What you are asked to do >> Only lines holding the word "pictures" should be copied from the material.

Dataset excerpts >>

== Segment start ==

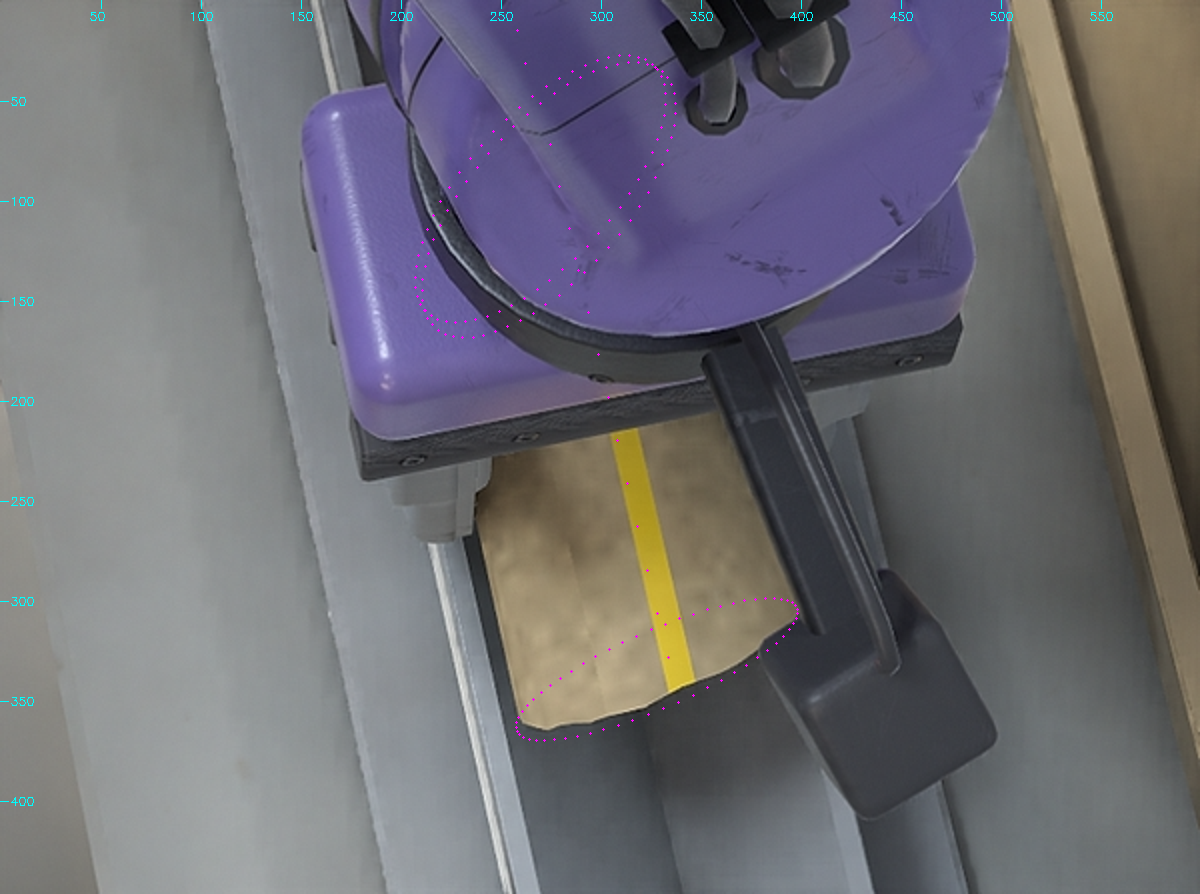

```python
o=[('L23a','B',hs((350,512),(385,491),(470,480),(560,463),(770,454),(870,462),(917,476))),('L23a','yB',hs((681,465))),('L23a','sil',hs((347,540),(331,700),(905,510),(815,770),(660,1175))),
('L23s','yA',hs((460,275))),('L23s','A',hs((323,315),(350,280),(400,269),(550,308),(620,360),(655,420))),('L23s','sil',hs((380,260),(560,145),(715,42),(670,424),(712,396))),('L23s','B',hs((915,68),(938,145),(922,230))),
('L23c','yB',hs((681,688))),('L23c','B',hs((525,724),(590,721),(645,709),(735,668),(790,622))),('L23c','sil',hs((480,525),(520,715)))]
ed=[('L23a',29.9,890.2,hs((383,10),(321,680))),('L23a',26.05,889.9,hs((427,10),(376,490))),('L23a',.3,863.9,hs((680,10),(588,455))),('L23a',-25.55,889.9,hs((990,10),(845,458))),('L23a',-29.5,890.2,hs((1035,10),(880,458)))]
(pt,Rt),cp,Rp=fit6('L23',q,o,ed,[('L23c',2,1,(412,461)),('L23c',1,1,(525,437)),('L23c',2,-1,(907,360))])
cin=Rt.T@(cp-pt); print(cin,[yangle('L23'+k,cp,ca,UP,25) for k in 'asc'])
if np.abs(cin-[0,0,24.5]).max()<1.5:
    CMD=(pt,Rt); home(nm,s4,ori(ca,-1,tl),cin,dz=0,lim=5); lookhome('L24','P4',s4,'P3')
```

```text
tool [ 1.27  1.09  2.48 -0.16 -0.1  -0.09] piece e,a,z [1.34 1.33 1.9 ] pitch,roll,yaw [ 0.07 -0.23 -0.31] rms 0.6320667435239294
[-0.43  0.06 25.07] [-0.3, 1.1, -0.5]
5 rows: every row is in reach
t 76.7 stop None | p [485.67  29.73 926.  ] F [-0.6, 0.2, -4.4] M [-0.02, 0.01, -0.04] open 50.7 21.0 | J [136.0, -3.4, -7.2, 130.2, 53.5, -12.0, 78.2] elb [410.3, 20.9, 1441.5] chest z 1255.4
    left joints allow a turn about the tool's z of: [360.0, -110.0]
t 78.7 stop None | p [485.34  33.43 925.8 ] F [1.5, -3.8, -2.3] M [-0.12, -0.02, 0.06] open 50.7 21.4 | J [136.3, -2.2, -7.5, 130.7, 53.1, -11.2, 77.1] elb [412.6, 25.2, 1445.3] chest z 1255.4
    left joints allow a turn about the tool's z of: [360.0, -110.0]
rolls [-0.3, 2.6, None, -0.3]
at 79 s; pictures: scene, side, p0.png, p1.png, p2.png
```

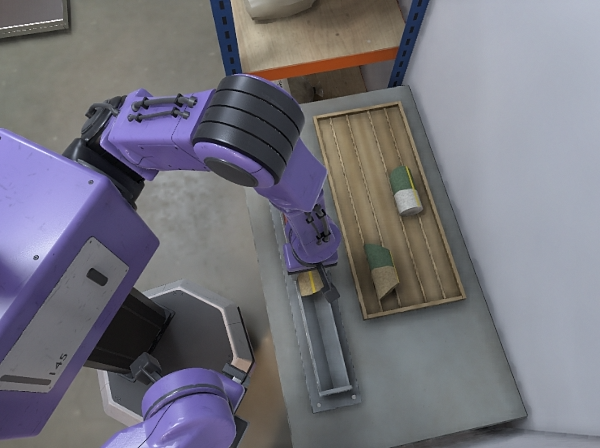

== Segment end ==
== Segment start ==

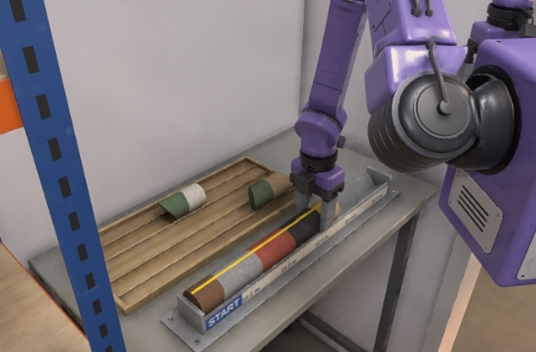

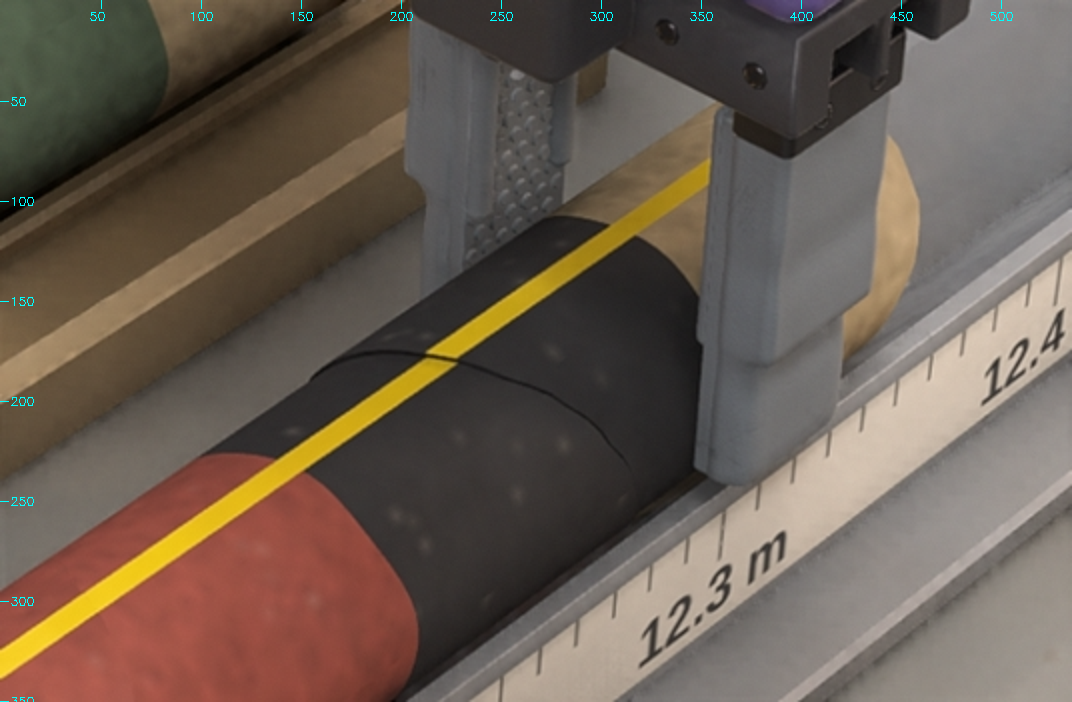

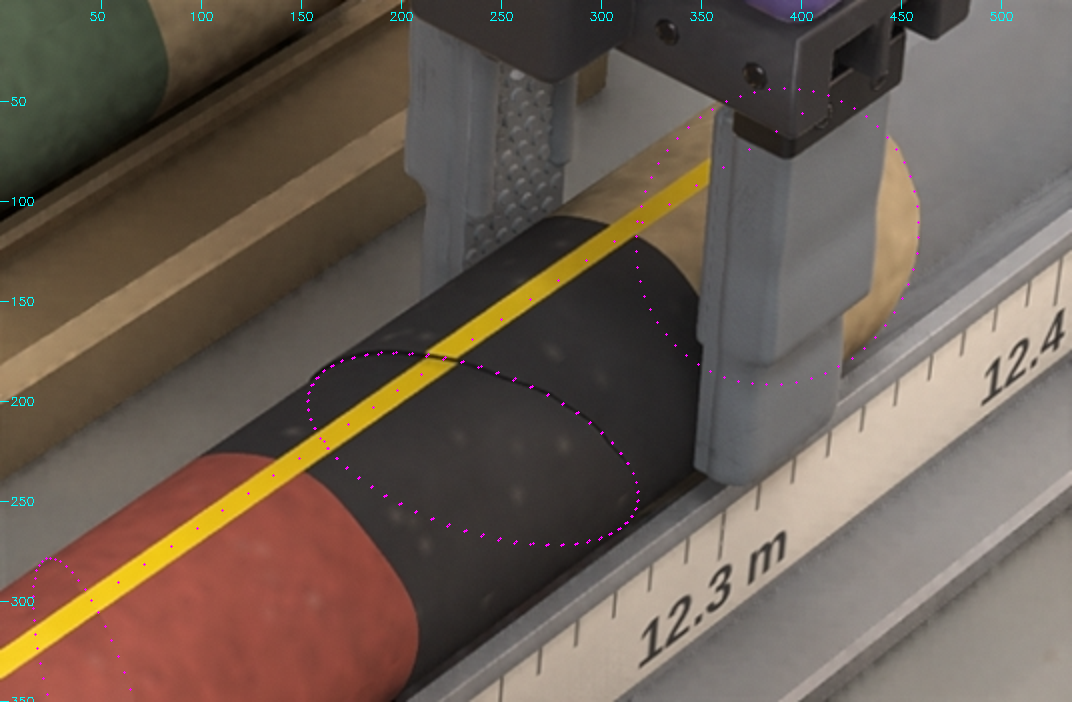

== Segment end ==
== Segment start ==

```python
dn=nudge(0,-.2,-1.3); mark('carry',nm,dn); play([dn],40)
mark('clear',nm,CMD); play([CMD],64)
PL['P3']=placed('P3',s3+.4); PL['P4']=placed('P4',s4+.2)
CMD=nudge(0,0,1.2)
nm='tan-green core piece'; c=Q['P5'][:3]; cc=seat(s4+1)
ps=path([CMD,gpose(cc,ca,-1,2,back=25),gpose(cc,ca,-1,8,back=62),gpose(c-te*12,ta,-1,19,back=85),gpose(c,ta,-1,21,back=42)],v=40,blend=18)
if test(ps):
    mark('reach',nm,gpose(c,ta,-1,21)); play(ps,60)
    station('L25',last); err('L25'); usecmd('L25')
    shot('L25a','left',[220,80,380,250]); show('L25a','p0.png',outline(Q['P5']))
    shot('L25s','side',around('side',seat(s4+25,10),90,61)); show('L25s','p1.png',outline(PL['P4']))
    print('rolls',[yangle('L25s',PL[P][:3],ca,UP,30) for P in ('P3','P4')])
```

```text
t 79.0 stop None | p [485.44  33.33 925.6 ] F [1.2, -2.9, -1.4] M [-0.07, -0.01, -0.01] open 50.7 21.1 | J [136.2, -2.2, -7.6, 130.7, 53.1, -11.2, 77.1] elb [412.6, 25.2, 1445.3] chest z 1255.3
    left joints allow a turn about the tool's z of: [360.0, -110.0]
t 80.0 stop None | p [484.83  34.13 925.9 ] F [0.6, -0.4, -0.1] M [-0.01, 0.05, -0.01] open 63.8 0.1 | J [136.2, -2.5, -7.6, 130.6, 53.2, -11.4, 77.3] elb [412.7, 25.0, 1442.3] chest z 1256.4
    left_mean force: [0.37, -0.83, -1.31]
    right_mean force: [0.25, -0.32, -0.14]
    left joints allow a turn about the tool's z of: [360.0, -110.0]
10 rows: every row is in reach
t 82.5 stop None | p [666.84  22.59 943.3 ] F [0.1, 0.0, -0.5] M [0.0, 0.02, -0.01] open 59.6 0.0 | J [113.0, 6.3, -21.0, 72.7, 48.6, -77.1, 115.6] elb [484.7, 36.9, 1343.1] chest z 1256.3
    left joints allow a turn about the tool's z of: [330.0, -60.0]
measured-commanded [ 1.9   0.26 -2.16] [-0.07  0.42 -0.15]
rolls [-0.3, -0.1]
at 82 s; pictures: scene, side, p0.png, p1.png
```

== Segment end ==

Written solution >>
at 79 s; pictures: scene, side, p0.png, p1.png, p2.png
at 82 s; pictures: scene, side, p0.png, p1.png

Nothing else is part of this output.